News & Insights 22 June 2007

The World’s Most Famous Festival

Friday 22 June, 7am (Car Park, Glastonbury Festival, Somerset):
I wake up, reluctantly, and squint at my immediate surroundings. I am feeling really quite wretched. We have had less than two hours sleep on the back of a 14-hour day in the studio and a 3-hour drive to Somerset. And when I say “sleep”, I am using that word in its loosest sense. Three grown men squeezed into the back of an estate car with a couple of tents and a sizeable collection of instruments is not the kind of environment that promotes blissful slumber. Believe me.

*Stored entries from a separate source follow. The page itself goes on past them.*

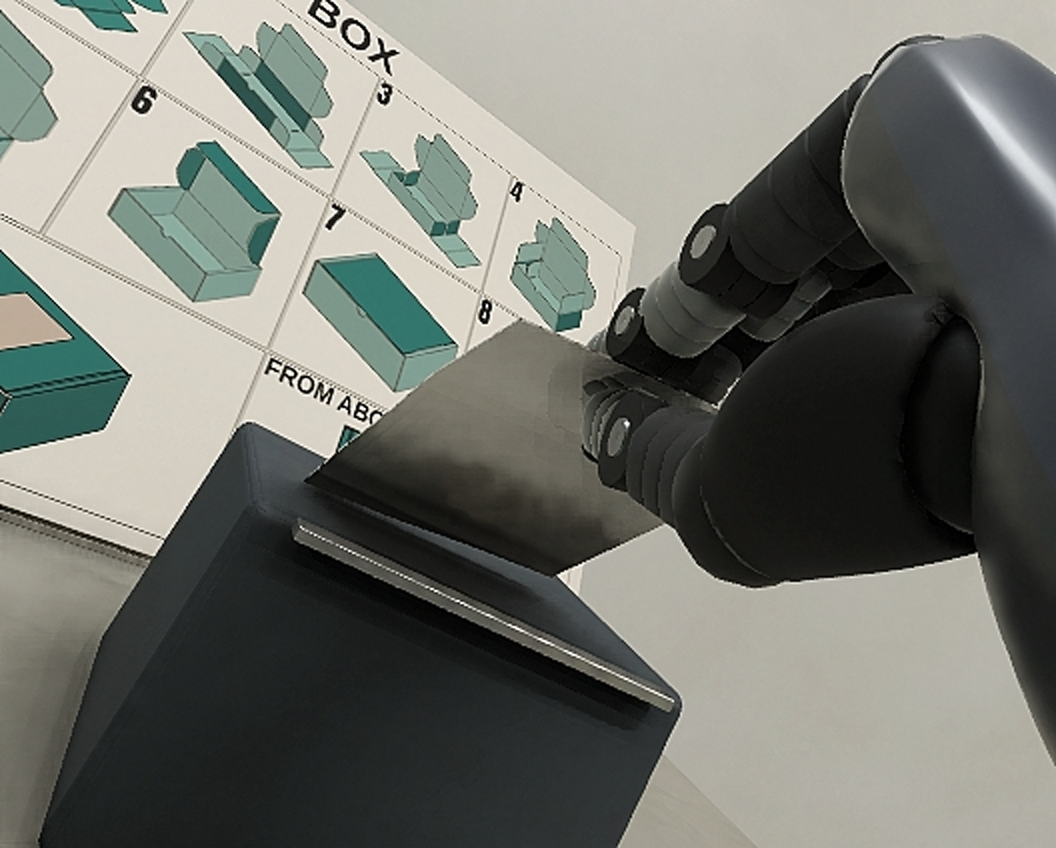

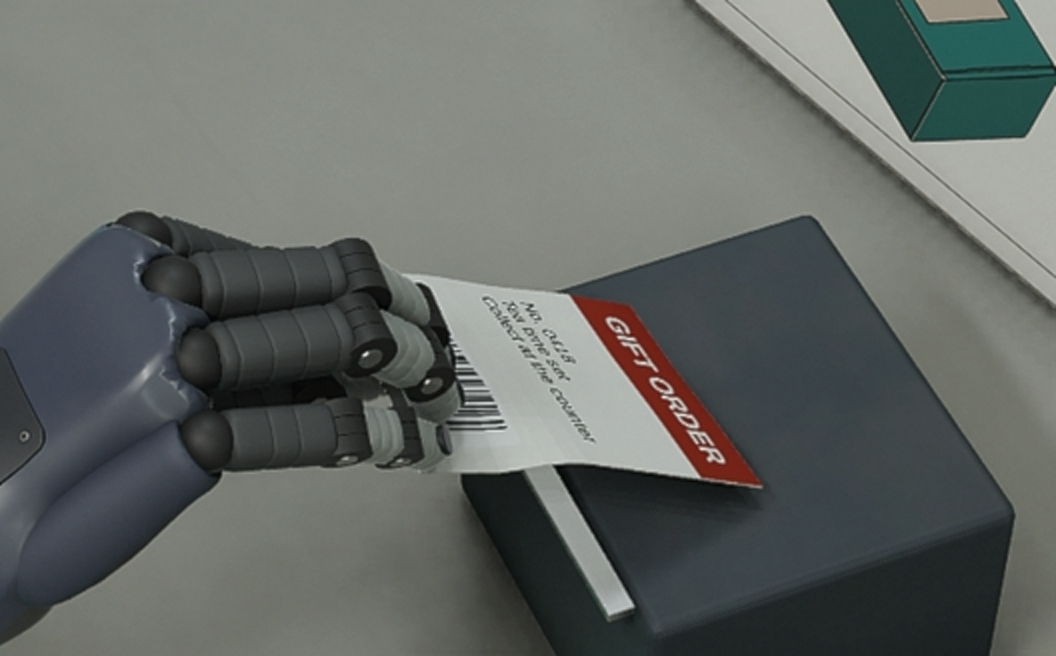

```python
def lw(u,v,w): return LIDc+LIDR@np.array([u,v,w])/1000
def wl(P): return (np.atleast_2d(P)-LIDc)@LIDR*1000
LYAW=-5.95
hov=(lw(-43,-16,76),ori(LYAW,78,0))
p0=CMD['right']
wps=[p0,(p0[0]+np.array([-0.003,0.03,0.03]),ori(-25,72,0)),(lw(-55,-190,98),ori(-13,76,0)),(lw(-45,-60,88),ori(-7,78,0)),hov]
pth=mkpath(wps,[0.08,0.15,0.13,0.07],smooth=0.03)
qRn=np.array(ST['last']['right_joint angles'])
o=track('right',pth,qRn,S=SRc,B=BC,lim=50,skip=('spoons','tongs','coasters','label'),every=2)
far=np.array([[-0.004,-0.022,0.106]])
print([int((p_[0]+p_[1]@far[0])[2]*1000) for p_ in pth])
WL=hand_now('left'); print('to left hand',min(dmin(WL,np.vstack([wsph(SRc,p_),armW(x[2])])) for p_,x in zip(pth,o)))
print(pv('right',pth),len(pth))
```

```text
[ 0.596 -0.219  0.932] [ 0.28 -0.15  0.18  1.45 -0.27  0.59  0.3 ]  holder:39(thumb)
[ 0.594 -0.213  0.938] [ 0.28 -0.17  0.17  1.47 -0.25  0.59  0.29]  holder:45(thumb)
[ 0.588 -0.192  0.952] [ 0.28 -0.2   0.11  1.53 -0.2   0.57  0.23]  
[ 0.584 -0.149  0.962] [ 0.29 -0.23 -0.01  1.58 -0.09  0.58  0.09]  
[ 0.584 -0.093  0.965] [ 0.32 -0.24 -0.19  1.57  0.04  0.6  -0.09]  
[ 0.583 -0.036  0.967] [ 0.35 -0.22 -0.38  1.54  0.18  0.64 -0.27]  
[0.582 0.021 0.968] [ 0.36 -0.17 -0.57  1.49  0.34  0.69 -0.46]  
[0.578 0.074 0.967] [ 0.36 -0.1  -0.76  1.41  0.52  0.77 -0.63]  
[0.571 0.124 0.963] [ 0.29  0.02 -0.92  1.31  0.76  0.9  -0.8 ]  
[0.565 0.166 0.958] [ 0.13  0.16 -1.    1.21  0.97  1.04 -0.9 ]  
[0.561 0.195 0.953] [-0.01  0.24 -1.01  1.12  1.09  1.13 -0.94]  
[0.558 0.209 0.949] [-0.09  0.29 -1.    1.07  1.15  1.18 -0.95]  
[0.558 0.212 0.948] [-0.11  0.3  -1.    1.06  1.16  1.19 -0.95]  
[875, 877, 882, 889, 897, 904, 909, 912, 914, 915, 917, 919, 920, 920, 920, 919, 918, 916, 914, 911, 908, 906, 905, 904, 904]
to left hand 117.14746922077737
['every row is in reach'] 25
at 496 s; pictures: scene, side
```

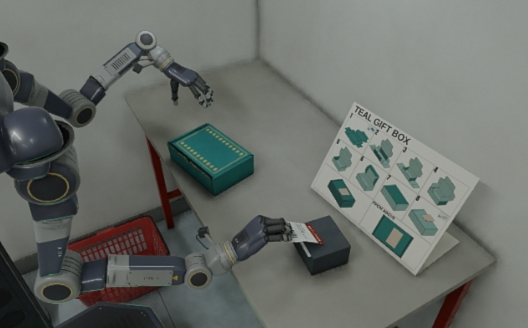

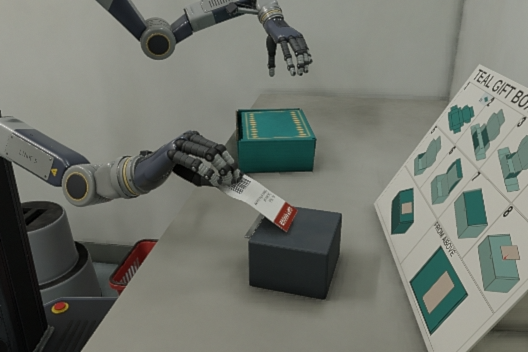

Imagine, if you will, that upon waking up in said environment, your next task is to trudge for 45 minutes through the rain with half your belongings strapped to your back and squeeze awkwardly through about 27 different turnstiles and checkpoints whilst trying to keep your hair looking nice for the gig you are playing at the world’s most famous festival in just a few hours. This experience turns out not be a great deal of fun.

Nevertheless, we are here to play a gig at the world’s most famous festival and whichever way you look at it, that is still pretty exciting. We are handed our Glastonbury programmes at the main entrance and scan through to find our mention – The Lightyears, Small World Stage, 12pm. Glancing through the pages, it becomes clear that we are pretty much the first band on, on the first day of scheduled music, on perhaps the smallest stage at the festival. However, we are still on the bill and that’s what counts. What’s more, this means that, in theory, we have played on the same bill as The Who, who are headlining on Sunday evening. If you wanted to be pernickety you would point out that there are approximately 476 bands in-between us and them, but pah! That is a mere technicality. The Lightyears and The Who. Best of chums. Except that they were probably choppered into the festival, whilst we arrived in an only semi-functioning Mitsubishi Space Wagon. Sometimes life just isn’t fair.

Having pitched our tents, we rock up to the Small World Stage at about 11.30am to set up our gear. The place is pretty much deserted. The mythical “Pony”, who has been running this stage for years, is nowhere to be seen. A couple of sleeping bodies are strewn across the floor. Looks like they had a big one last night…

Gradually, come 11.45, people begin to filter in. I gather from the sound engineer that a significant crowd gathered yesterday at this time, when we were initially scheduled to play (we pushed it back a day so we could spend longer in the studio). “We’ve never had that many people come and ask us about an act before. Looks like you boys have got a lot of fans. You’d better be good!”. Yes, we had, I think. Problem is, I’m not convinced I can even form sentences yet today, let alone sing complex harmonies and leap around the stage.

I genuinely have never done this in preparation for a gig before – and so I’m not just saying it to impress you – but at this point I decide to see off a good 150ml or so of neat whisky. Whisky seemed like the most economical alcohol to bring on-site, as beer is heavy and doesn’t taste any good warm, and drinking spirits at this hour is, after all, a festival tradition. This gees me up quite a bit.

By midday, the tent is three-quarters full. Time to kick off. We start the set gently, with Fine, so as not to freak anyone out (we may have been up for five hours but I get the impression that it’s still breakfast time for everyone else). Gradually we rock things up a bit, playing Beat AliveDon’t Want You and Sleepless. By this point, the tent is packed, we are really beginning to enjoy ourselves and there’s a great atmosphere in the place. After high-energy acoustic versions of Emily and Banana Republic, we close the set with Girl On The Radio and leave the stage to enthusiastic applause. Calls for an encore lead to us dusting off The Last Night (from our 2005 album Mission Creep), which we haven’t played in at least a year. It’s written to be played at festivals, this song – 12/8 time signature, soaring harmonies, de-tuned acoustic guitar. Very chilled indeed. Nice.

Good job boys. Next stop – Bright Eyes, on the Other Stage. Best get the ciders in, eh?!